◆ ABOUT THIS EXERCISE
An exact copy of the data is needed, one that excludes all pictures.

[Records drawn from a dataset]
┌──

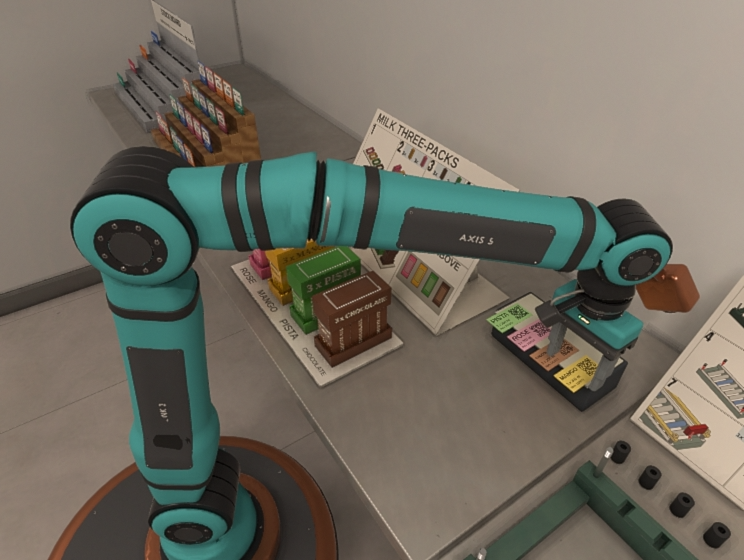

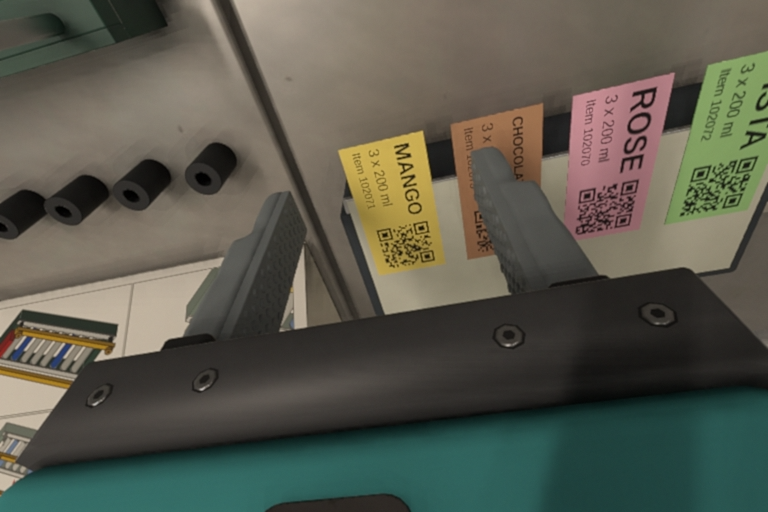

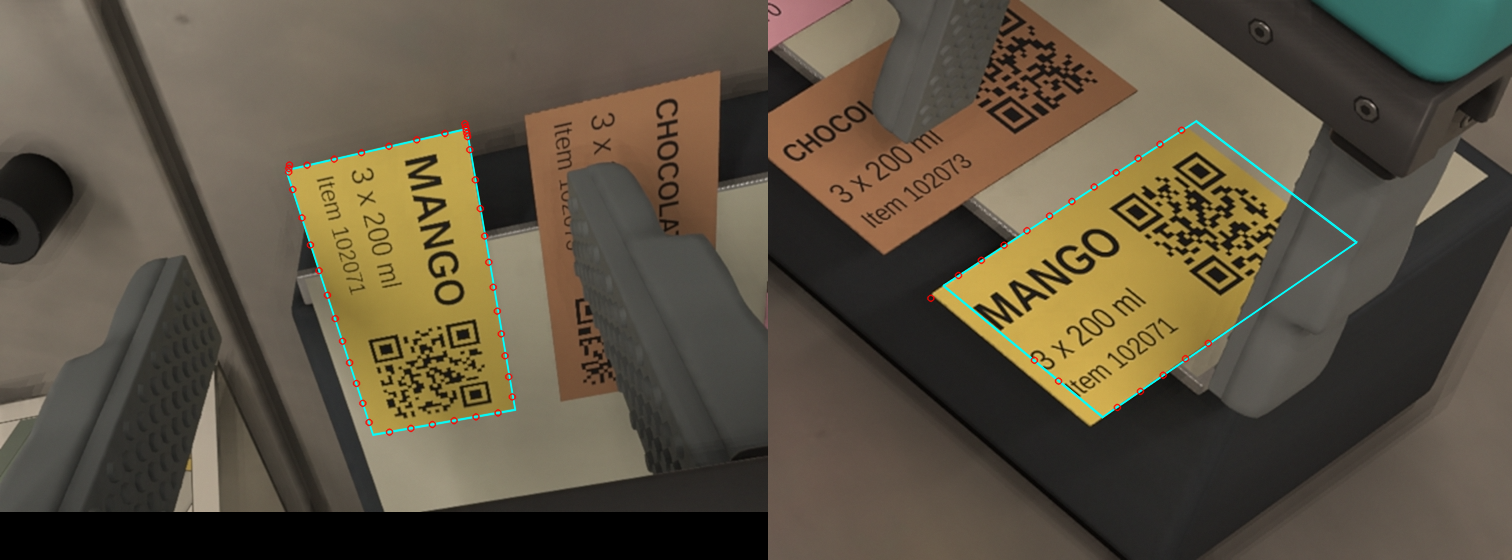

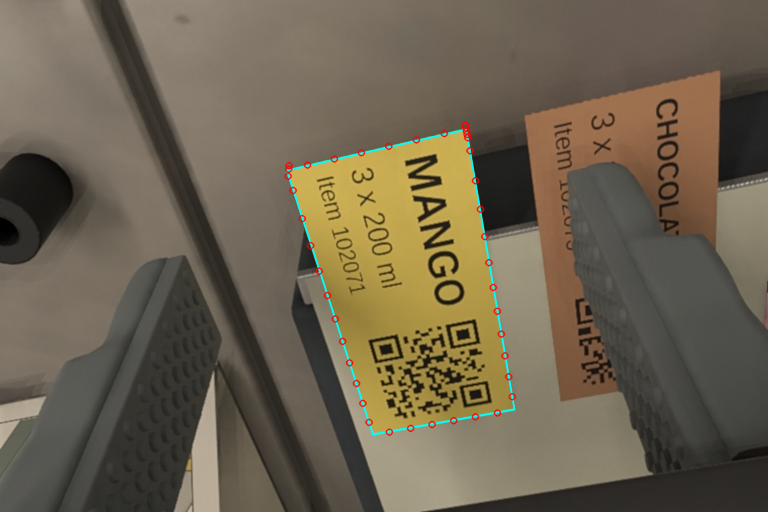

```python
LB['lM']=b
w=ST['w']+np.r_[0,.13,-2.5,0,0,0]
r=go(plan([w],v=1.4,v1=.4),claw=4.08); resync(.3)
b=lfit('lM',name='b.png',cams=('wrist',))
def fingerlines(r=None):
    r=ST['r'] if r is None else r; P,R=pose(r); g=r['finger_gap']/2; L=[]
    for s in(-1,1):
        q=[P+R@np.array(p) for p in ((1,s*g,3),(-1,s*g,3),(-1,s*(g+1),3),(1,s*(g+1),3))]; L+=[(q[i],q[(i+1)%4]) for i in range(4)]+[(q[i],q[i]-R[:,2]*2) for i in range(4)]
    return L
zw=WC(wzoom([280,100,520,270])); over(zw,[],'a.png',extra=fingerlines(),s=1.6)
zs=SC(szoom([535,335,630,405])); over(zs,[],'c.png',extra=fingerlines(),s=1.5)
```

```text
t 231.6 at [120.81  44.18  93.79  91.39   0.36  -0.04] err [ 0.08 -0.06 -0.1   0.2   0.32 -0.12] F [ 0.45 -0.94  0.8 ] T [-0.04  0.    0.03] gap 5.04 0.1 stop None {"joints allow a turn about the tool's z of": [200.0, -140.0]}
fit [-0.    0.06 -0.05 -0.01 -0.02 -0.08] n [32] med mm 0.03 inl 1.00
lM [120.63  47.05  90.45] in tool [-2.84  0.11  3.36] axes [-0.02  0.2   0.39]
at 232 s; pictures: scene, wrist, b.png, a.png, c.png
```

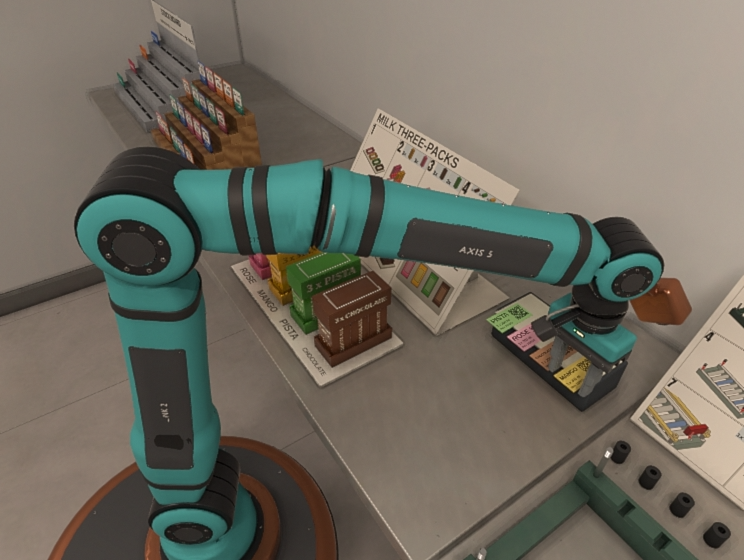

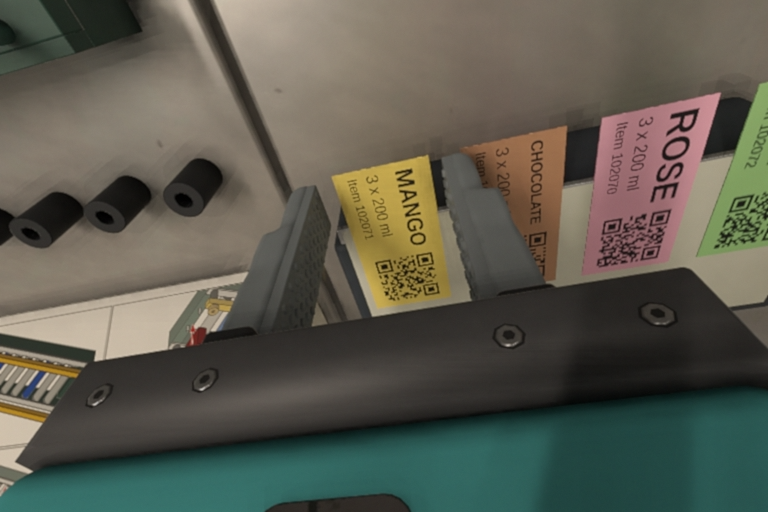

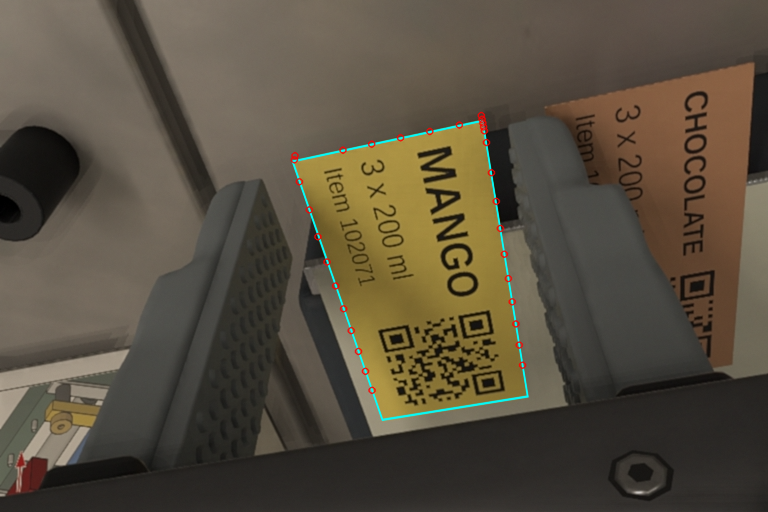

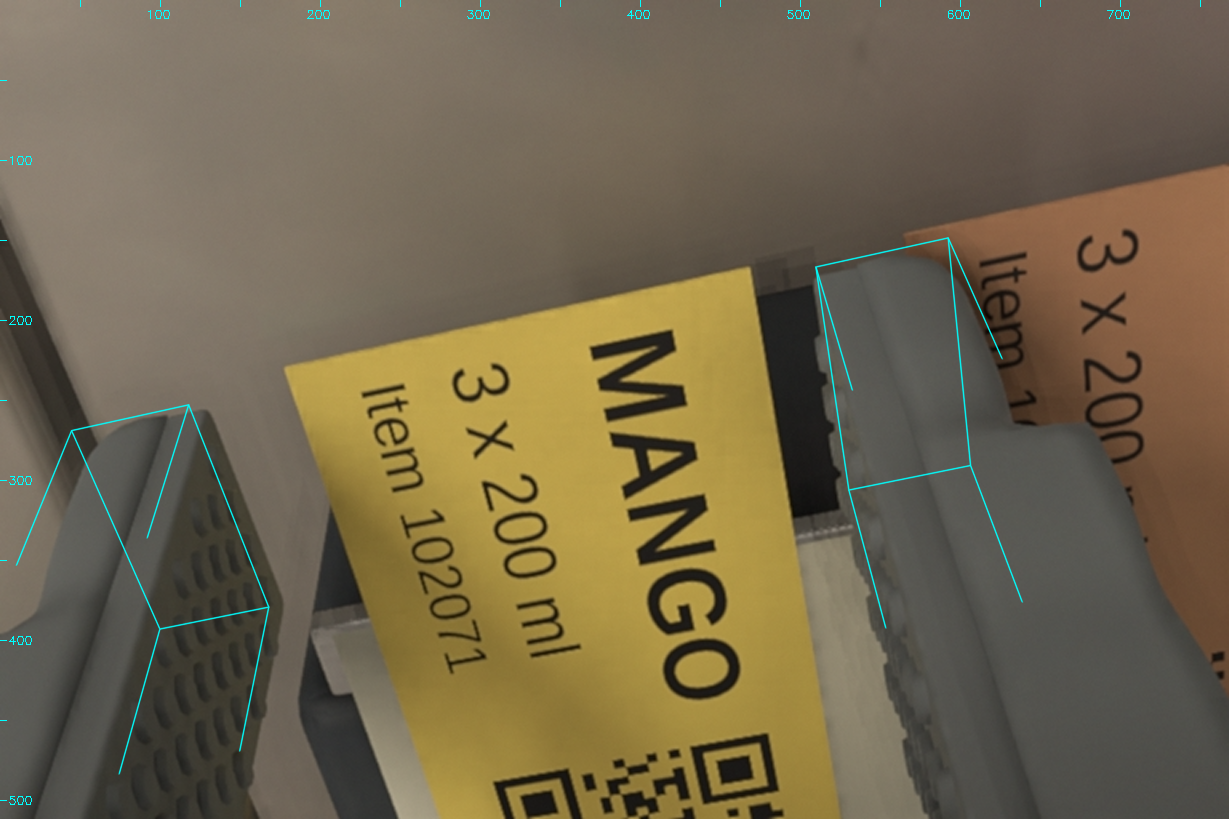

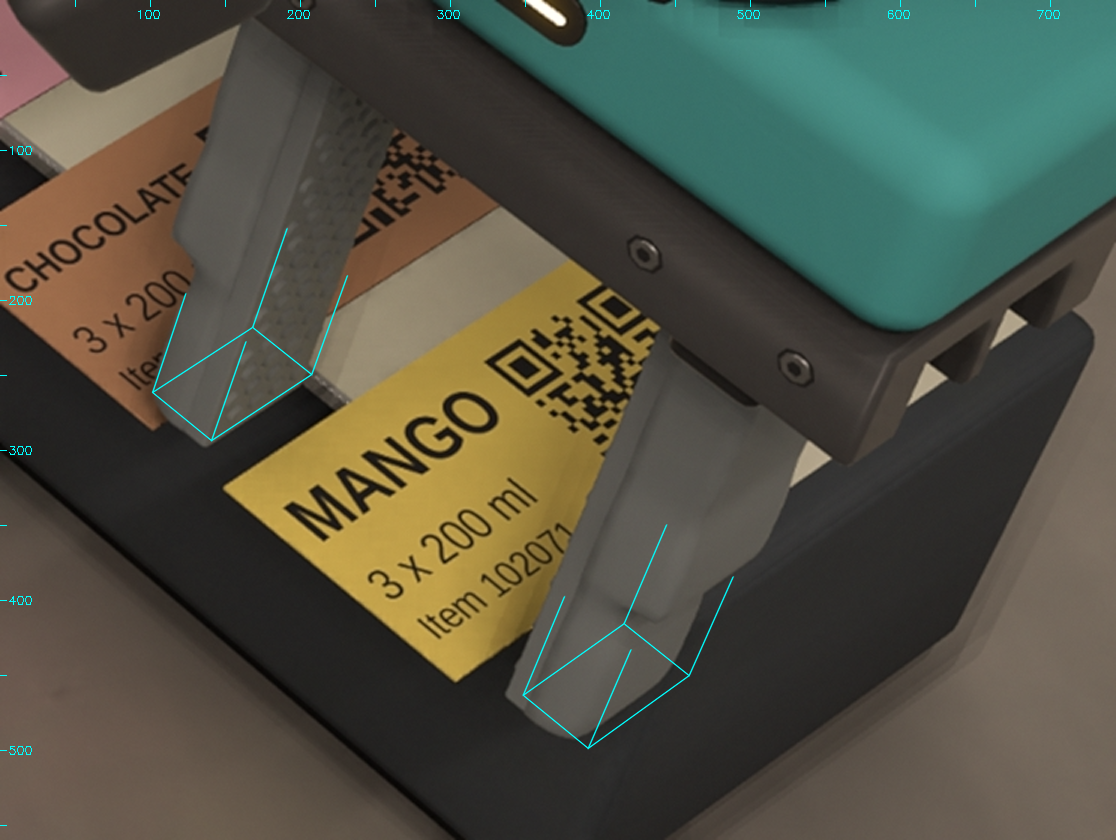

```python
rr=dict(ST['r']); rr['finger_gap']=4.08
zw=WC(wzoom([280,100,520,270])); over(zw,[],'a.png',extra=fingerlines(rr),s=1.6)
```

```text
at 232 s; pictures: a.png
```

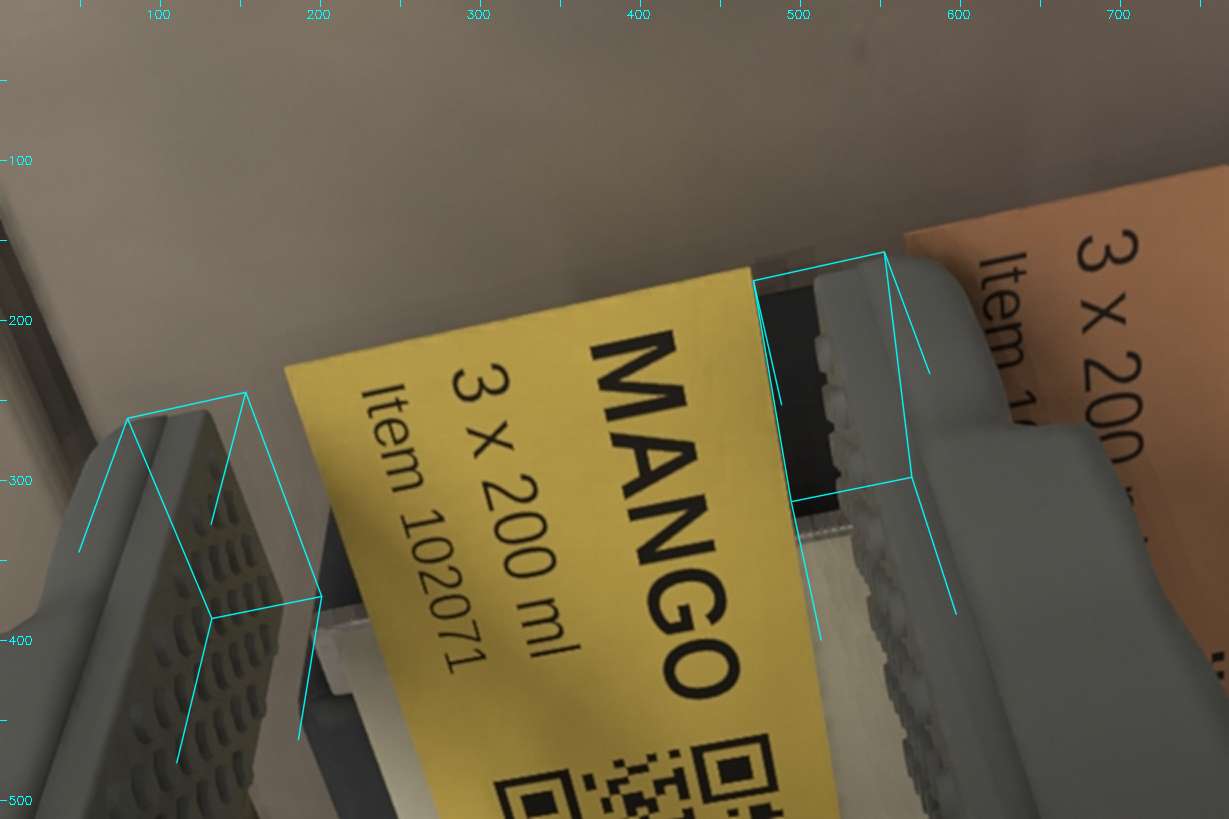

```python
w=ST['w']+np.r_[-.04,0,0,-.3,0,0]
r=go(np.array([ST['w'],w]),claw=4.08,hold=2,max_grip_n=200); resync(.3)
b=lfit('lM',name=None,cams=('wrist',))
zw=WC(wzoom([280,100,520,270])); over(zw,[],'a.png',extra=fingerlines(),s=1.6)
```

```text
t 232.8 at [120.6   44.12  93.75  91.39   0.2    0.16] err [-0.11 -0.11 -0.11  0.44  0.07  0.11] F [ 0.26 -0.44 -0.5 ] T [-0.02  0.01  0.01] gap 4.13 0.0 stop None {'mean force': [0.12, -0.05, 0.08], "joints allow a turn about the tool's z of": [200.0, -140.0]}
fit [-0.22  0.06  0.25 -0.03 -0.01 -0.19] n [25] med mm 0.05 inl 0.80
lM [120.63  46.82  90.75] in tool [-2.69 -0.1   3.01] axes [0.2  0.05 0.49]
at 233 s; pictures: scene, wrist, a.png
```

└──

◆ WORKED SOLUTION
```python
LB['lM']=b
w=ST['w']+np.r_[0,.13,-2.5,0,0,0]
r=go(plan([w],v=1.4,v1=.4),claw=4.08); resync(.3)
b=lfit('lM',name='b.png',cams=('wrist',))
def fingerlines(r=None):
    r=ST['r'] if r is None else r; P,R=pose(r); g=r['finger_gap']/2; L=[]
    for s in(-1,1):
        q=[P+R@np.array(p) for p in ((1,s*g,3),(-1,s*g,3),(-1,s*(g+1),3),(1,s*(g+1),3))]; L+=[(q[i],q[(i+1)%4]) for i in range(4)]+[(q[i],q[i]-R[:,2]*2) for i in range(4)]
    return L
zw=WC(wzoom([280,100,520,270])); over(zw,[],'a.png',extra=fingerlines(),s=1.6)
zs=SC(szoom([535,335,630,405])); over(zs,[],'c.png',extra=fingerlines(),s=1.5)
```

```text
t 231.6 at [120.81  44.18  93.79  91.39   0.36  -0.04] err [ 0.08 -0.06 -0.1   0.2   0.32 -0.12] F [ 0.45 -0.94  0.8 ] T [-0.04  0.    0.03] gap 5.04 0.1 stop None {"joints allow a turn about the tool's z of": [200.0, -140.0]}
fit [-0.    0.06 -0.05 -0.01 -0.02 -0.08] n [32] med mm 0.03 inl 1.00
lM [120.63  47.05  90.45] in tool [-2.84  0.11  3.36] axes [-0.02  0.2   0.39]
at 232 s; pictures: scene, wrist, b.png, a.png, c.png
```






```python
rr=dict(ST['r']); rr['finger_gap']=4.08
zw=WC(wzoom([280,100,520,270])); over(zw,[],'a.png',extra=fingerlines(rr),s=1.6)
```

```text
at 232 s; pictures: a.png
```


```python
w=ST['w']+np.r_[-.04,0,0,-.3,0,0]
r=go(np.array([ST['w'],w]),claw=4.08,hold=2,max_grip_n=200); resync(.3)
b=lfit('lM',name=None,cams=('wrist',))
zw=WC(wzoom([280,100,520,270])); over(zw,[],'a.png',extra=fingerlines(),s=1.6)
```

```text
t 232.8 at [120.6   44.12  93.75  91.39   0.2    0.16] err [-0.11 -0.11 -0.11  0.44  0.07  0.11] F [ 0.26 -0.44 -0.5 ] T [-0.02  0.01  0.01] gap 4.13 0.0 stop None {'mean force': [0.12, -0.05, 0.08], "joints allow a turn about the tool's z of": [200.0, -140.0]}
fit [-0.22  0.06  0.25 -0.03 -0.01 -0.19] n [25] med mm 0.05 inl 0.80
lM [120.63  46.82  90.75] in tool [-2.69 -0.1   3.01] axes [0.2  0.05 0.49]
at 233 s; pictures: scene, wrist, a.png
```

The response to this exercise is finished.